Tuesday, May 29, 2012

Sweet dreams....or a nightmare?

I haven't decided which yet! My children, the loves of my heart and pains in my neck all rolled into one, are both, yes...BOTH gone to camp this week. It's my son's gazillionth trip and he packed like the seasoned pro he is: at the last minute, nothing labelled because he knows what he's taking, and with that teenage attitude of "eh, whatever" that he adopts when he's confident of what he's doing. It is my daughter's first trip, one she has been counting down the days to for, oh, about 4 years now! She has been a bug up my keister for the last week, driving me crazy about packing: what to pack, how to pack, did we get this, should she take that, what about snacks, what about extra pants, what about time to change between classes... O. M. G. I totally understand where she's coming from because we all know I love a list... but yowza. She was packed a full 2 days prior to the trip. My son was still pulling stuff out yesterday. At this point the busses are halfway there and I'm praying he remembered to pack pjs! :/

I love that they are able to go, and that we are able to afford to send them. God Himself knows the BeachBum household has come close to living in a cardboard box on the beach (and not by choice - I'd rather build a tiki hut, thank you!) more than a few times the last couple years.

I'm excited that they are going, time to make new friends and enjoy being away from home a bit. Time to spread their wings a little and become those bright young adults they are on their way to becoming.

However, it also reminds me that in just 4 wink-of-an-eye years, my oldest will be heading off to college. And that I only have about 8 more years with my little one. Sure, to those of you without kids that seems like a lifetime I'm sure, but omigosh, I can't believe my oldest is almost 15. He should be in diapers and terrified of the scene in 101 Dalmations where the puppies are kidnapped still! He would scream and cry every time the Dearly's would put Pongo and Perdita on their leashes for that fateful evening walk. Our VHS tape (yes I'm showing my age) probably won't even run with the puppy abduction scene anymore, we fast-forwarded through it so many times!

My house is so quiet. I was going to clean, but maybe I'll leave it messy to remind me of my kiddos until they come back home again!

Tuesday, May 1, 2012

Isn't life grand? And yet, isn't it crazy?

Here I am, another month or two gone before I remember that I do have a blog that I'm trying to maintain. I don't know why I forget. I suppose for the same reason I forget the journals I'm keeping for my kids. I usually get about one entry a month. I suppose that's ok, it will certainly be interesting reading once they are grown since it won't be the everyday, mundane "you ate, you slept" type stuff. I'd like to do better, really I would. Some days I think the OCD has given way to ADD and I just can't remember my own name. LOL

Things are going well for the most part for my family. I got a job. I got another job. I quit the first job because the second job was offering more hours and better money. C'est la vie. The husband got a job, praise Jesus! It's a huge pay cut. Huge. Enormous. Gigantic. But it's day shift, and he only works about 45 hours a week. This means we see him in the mornings, we see him in the afternoons, he is home with us at night, and he has every other weekend off. I forgot how much I enjoyed his company. (no, really I didn't...but it's one of those things that for the last few years I've told myself we could do it, seeing him a few hours on Saturday was enough... yeah, I lied. A lot.)

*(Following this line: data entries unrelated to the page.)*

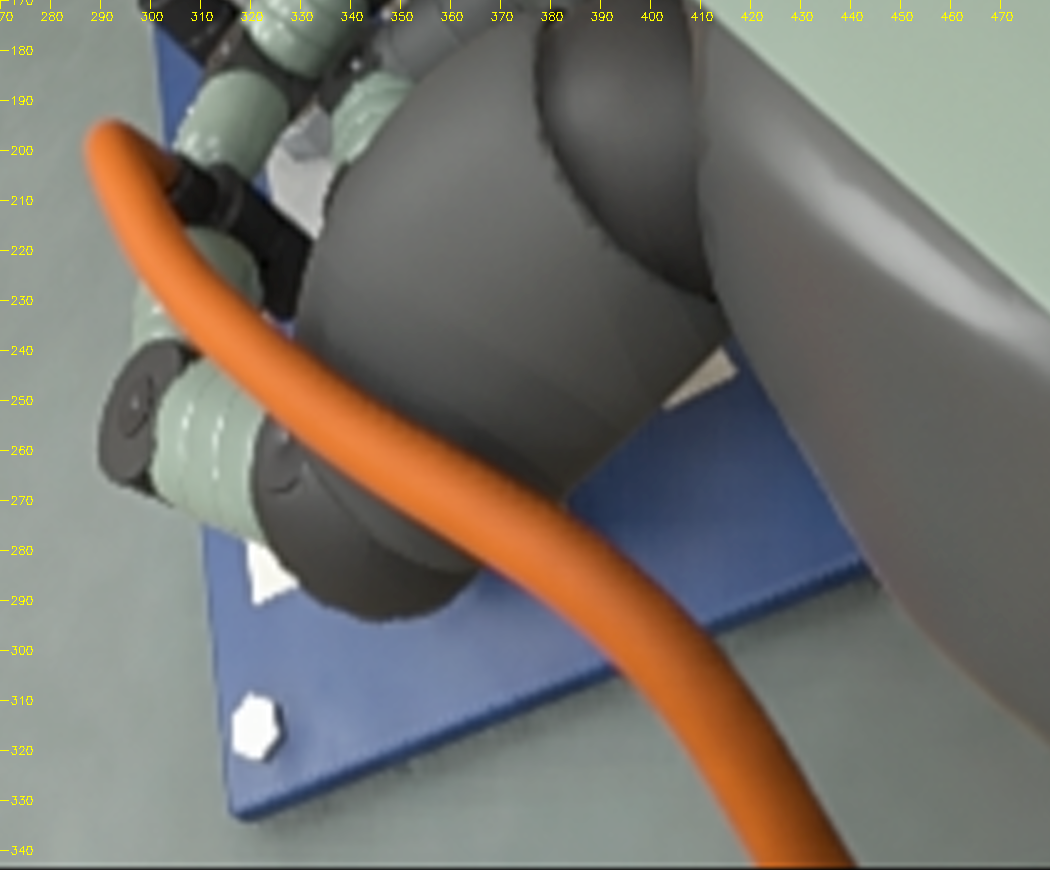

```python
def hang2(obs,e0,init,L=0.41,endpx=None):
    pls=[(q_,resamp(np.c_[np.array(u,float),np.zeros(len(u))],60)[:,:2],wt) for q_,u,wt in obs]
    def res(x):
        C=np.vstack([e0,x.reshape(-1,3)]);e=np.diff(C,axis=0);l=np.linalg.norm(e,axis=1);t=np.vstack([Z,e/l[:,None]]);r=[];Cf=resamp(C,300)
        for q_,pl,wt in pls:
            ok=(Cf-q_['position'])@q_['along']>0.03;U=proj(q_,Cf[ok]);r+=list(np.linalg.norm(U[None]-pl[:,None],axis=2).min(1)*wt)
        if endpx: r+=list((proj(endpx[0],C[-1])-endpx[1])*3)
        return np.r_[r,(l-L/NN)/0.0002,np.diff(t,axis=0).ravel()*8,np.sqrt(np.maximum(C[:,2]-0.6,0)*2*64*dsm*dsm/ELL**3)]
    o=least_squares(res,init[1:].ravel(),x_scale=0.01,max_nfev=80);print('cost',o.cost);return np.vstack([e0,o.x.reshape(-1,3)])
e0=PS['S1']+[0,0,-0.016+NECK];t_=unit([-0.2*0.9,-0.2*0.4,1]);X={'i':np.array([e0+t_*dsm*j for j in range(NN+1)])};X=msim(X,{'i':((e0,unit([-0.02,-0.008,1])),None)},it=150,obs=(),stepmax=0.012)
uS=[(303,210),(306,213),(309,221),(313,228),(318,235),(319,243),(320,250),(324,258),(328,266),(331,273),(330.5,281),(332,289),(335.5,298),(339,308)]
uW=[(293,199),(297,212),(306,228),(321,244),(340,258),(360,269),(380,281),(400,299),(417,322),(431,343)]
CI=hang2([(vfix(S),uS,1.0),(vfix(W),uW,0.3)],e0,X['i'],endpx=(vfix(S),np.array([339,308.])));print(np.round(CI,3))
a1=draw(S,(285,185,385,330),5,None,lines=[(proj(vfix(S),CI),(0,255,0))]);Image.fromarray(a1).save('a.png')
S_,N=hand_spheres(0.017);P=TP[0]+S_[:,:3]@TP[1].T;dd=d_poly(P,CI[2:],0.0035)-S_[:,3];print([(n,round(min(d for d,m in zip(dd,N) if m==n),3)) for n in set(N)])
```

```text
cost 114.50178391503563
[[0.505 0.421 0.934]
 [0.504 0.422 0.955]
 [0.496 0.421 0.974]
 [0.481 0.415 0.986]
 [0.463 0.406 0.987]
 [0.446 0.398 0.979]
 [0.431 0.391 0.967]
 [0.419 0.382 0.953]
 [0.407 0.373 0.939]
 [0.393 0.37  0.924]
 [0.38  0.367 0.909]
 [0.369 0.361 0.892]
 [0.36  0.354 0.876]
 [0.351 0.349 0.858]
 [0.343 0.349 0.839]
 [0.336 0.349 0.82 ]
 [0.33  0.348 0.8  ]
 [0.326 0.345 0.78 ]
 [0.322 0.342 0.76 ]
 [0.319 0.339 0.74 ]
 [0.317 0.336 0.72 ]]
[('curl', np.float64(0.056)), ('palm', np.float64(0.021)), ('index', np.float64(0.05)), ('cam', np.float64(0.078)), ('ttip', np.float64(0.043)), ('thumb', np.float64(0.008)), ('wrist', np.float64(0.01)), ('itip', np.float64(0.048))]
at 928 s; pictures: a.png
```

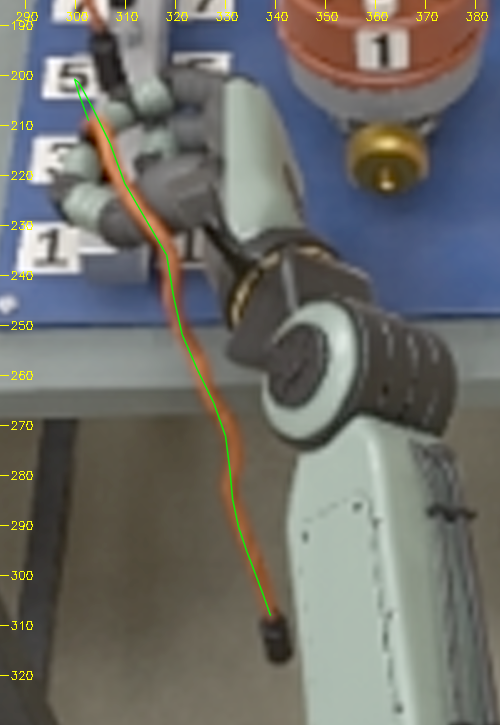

I'm working 3 days a week, which often feels more like 7 days a week! My days aren't full of manual labor, but my job is very mentally intensive. I have to focus my mind and all my attentions on my patients and what they did, will do, and need to do. Once my shift is over, it becomes all about the paperwork. I'm finding that the problem with the whole insurance debacle is not fraud, it's the insurance companies contracting out the work, and so the poor patients are paying the insurance company and the contractor ...neither of which care what the patient could do before or wants to do after. Gah. And none of the contractors are in the USA, which means we spend hours upon hours of time trying to speak with someone that doesn't speak English as a native language, over stupid things like why my patient that had a stroke and rotator cuff surgery needs to come more than 4 visits!!

I digress. (see, ADD. I'm telling you.)

(but self diagnosis is bad.)

I'm going to try and get more organized now that I'm at a regular job with regular (hah!) hours, and things are sort of simmering down. Which hopefully means more time for introspection and working on myself too.

In the words of my 8 year old daughter... peace, love, and hope, dudes!